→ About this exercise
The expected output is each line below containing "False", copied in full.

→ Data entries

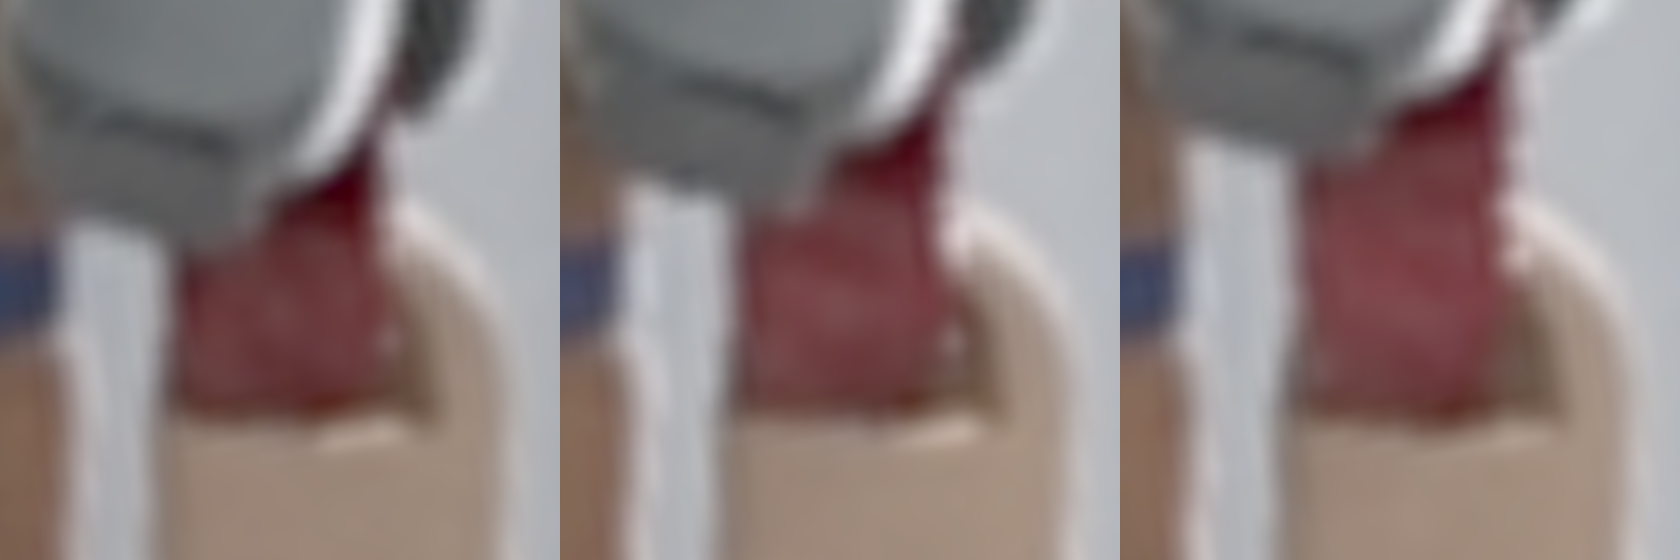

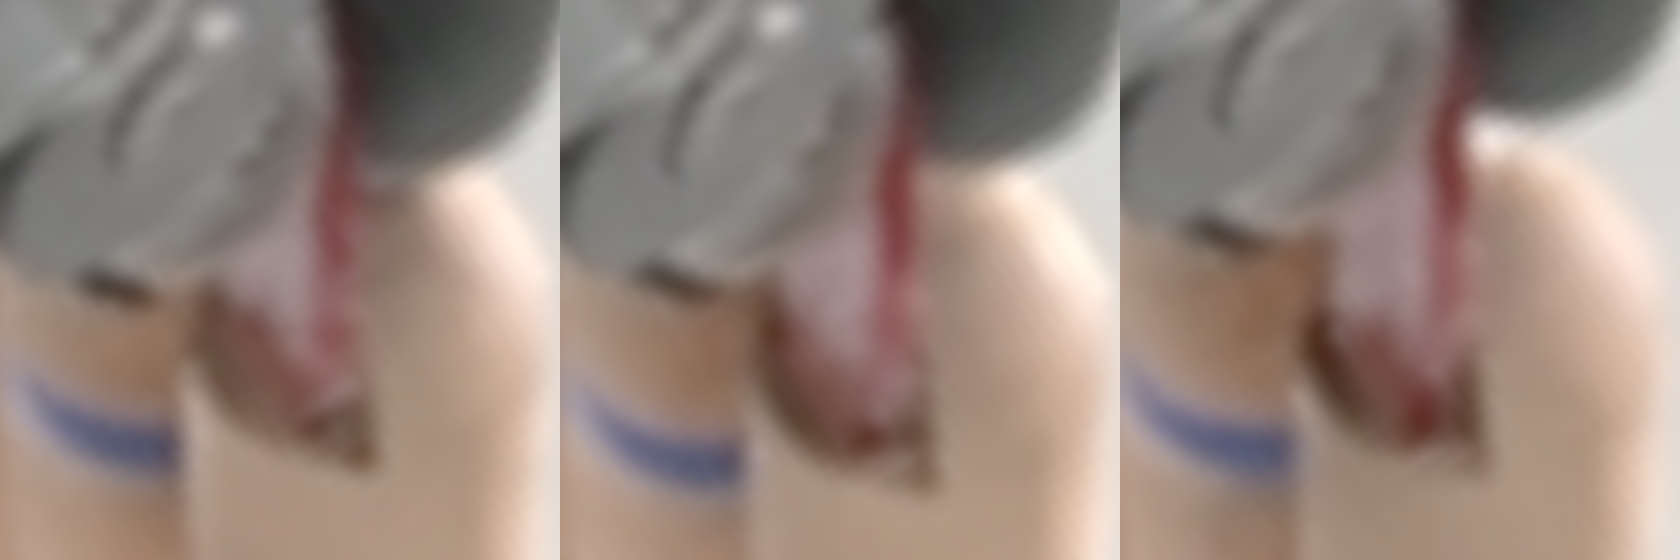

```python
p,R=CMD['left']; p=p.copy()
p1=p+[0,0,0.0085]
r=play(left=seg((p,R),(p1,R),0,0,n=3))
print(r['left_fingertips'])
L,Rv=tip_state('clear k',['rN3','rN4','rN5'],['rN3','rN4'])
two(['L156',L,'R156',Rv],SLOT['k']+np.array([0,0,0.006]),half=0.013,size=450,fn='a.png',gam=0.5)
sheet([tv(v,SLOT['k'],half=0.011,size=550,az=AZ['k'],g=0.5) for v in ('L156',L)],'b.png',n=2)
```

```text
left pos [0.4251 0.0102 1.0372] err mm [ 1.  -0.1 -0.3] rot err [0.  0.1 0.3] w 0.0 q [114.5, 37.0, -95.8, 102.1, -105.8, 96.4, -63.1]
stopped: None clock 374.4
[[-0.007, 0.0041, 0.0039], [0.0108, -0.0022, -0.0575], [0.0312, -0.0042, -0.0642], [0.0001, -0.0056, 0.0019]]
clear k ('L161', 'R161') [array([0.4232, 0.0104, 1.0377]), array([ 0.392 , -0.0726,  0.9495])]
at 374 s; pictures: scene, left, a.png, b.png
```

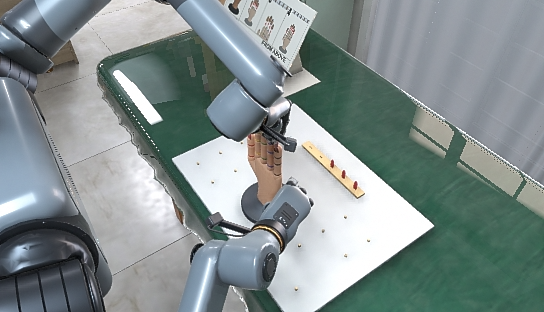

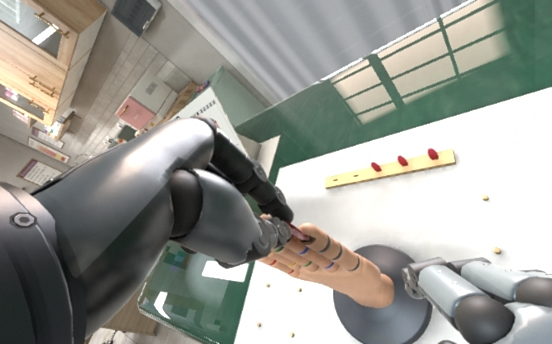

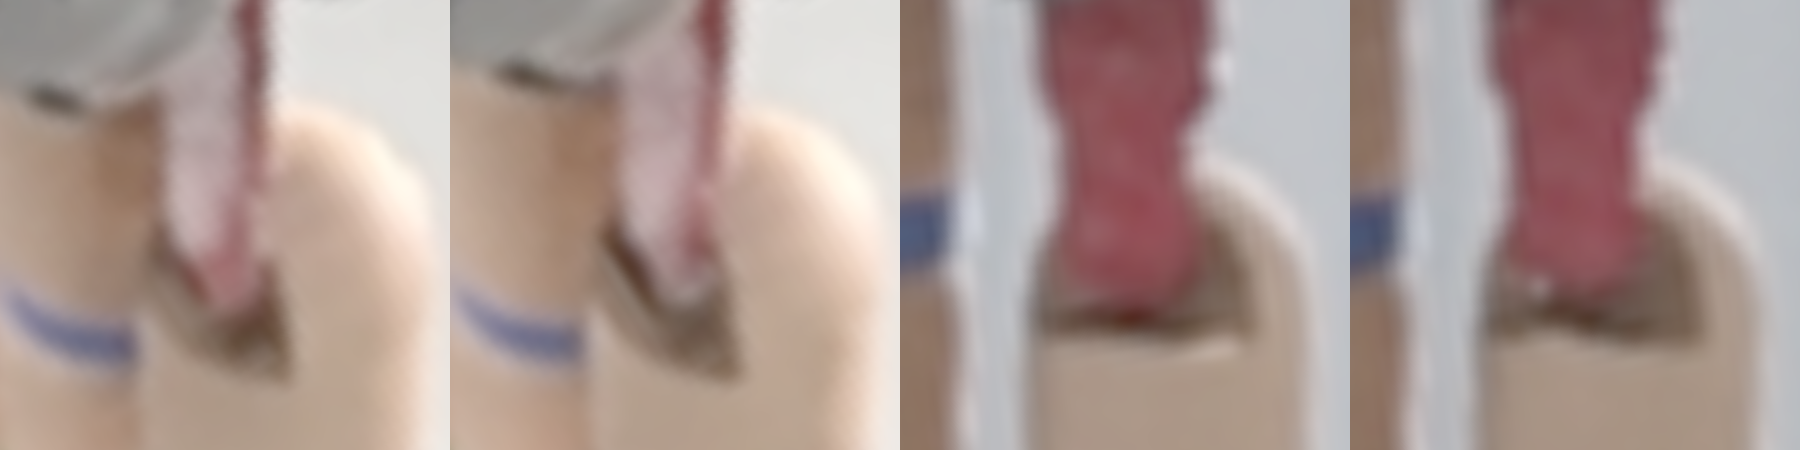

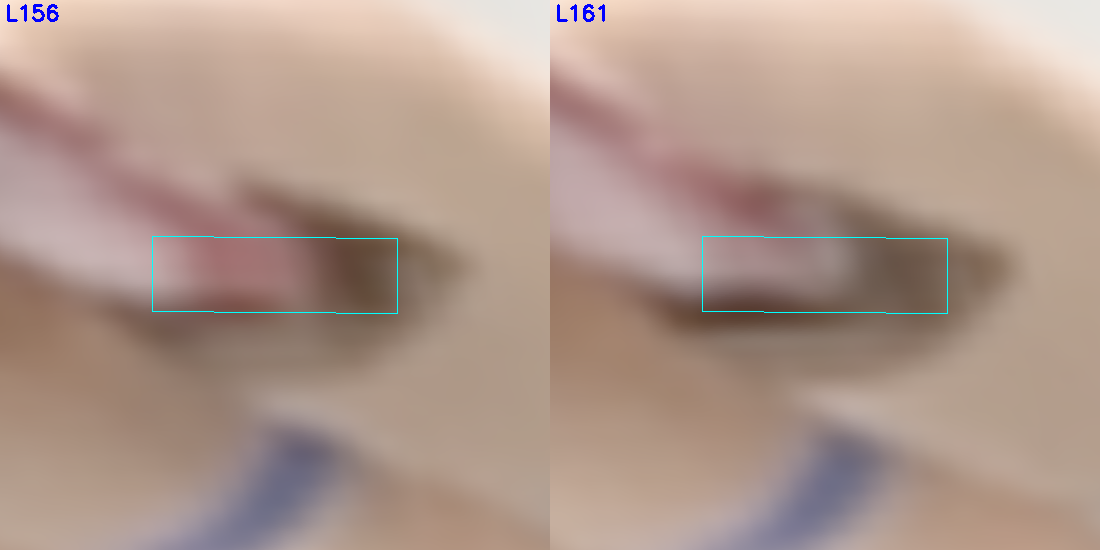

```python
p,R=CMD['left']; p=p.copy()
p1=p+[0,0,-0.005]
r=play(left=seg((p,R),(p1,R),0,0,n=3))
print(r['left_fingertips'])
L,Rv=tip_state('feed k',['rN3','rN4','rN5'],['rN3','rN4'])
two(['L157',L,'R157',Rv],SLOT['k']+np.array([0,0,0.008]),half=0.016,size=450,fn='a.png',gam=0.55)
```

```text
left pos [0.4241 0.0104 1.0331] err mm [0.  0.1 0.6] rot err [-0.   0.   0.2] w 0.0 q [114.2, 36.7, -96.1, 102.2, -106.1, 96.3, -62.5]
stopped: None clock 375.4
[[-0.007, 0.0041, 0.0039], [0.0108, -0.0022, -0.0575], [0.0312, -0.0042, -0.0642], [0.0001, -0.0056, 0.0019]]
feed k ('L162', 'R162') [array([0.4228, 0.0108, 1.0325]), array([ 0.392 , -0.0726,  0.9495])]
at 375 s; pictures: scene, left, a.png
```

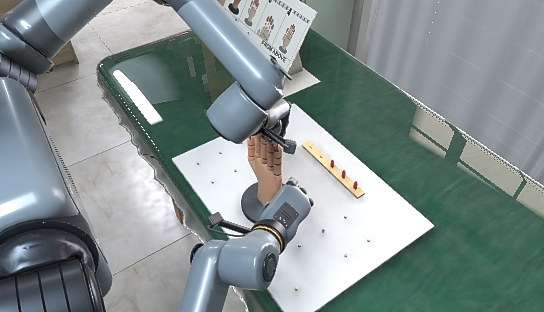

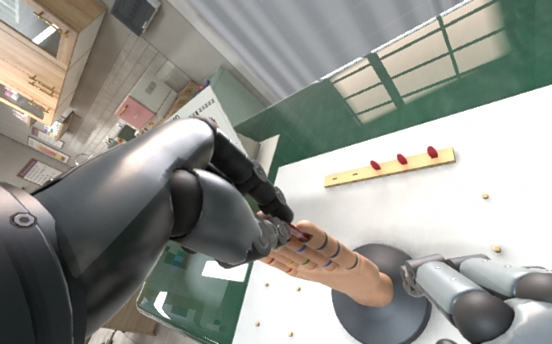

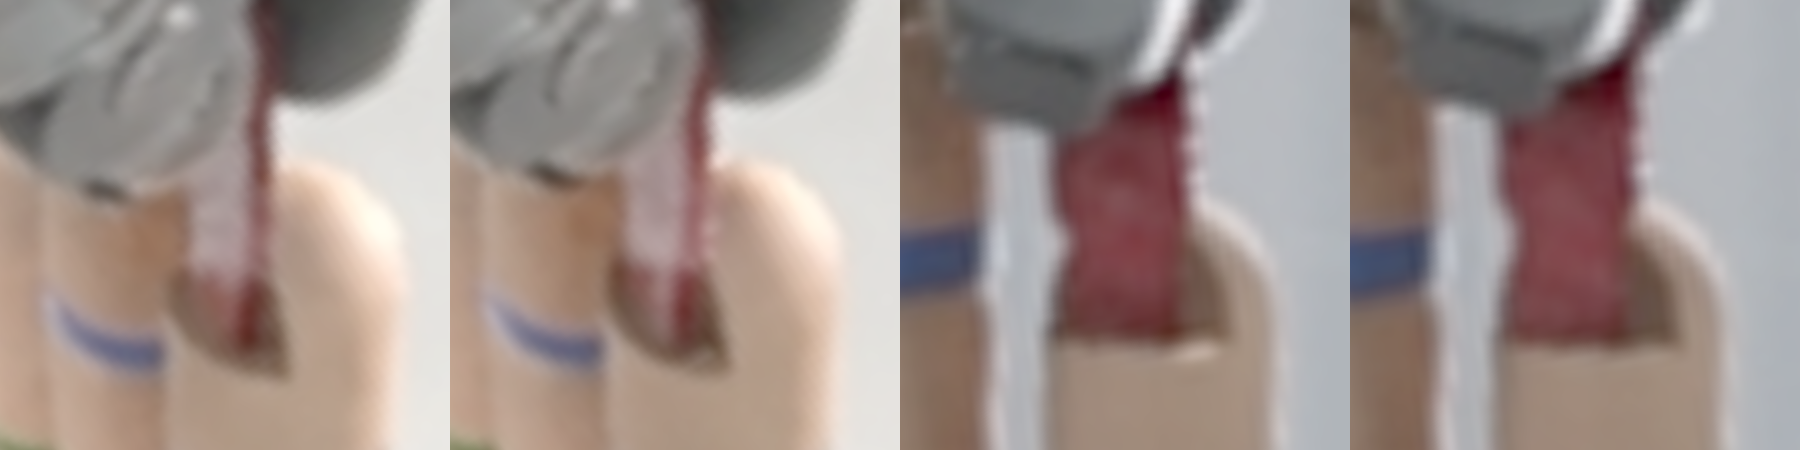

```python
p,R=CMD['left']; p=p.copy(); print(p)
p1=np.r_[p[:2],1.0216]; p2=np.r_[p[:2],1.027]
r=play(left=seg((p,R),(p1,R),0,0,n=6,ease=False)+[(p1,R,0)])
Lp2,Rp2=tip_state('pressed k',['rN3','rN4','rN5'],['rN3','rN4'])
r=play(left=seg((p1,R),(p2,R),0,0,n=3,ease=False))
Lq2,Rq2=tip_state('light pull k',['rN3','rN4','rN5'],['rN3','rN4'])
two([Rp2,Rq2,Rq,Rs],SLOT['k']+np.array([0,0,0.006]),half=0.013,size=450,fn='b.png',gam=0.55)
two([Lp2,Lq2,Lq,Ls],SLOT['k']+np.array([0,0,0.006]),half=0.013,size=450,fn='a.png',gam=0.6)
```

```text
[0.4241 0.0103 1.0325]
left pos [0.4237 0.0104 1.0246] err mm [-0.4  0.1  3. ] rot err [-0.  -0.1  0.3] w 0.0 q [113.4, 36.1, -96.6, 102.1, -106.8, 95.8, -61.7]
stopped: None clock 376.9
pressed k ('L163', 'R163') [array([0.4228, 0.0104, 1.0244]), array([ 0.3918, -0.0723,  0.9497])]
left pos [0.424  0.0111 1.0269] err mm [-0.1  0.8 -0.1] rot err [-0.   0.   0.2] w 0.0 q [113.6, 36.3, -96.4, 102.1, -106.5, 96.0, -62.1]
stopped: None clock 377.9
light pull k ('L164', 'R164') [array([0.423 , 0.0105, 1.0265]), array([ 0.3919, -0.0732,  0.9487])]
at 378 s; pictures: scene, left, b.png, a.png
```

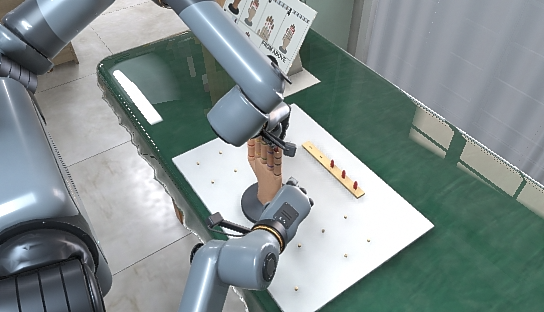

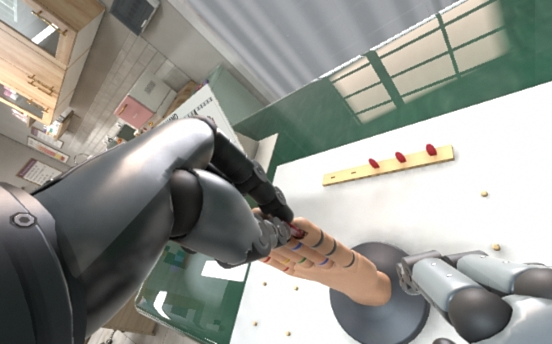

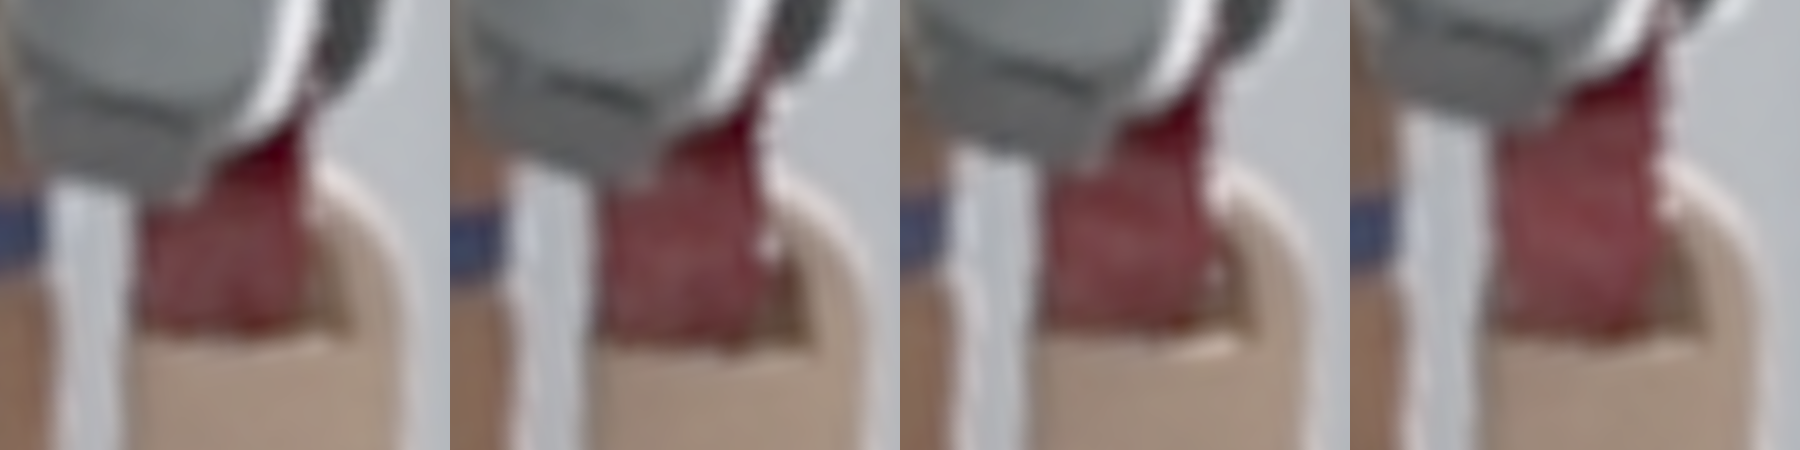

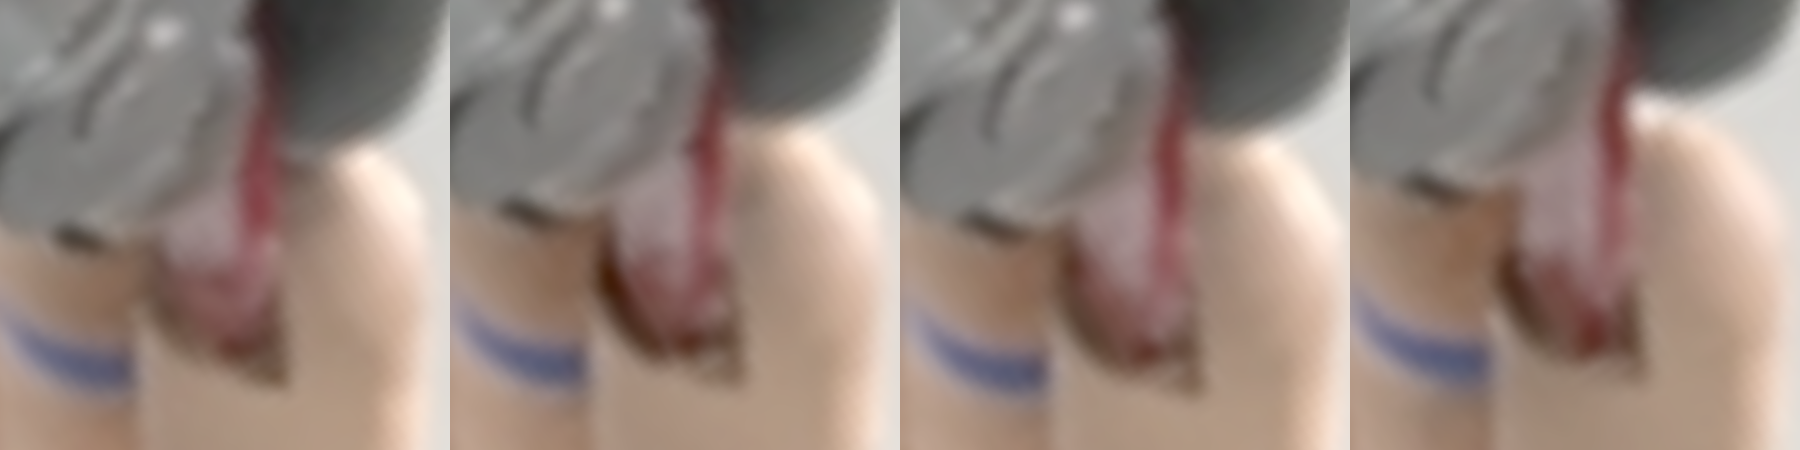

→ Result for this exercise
r=play(left=seg((p,R),(p1,R),0,0,n=6,ease=False)+[(p1,R,0)])
r=play(left=seg((p1,R),(p2,R),0,0,n=3,ease=False))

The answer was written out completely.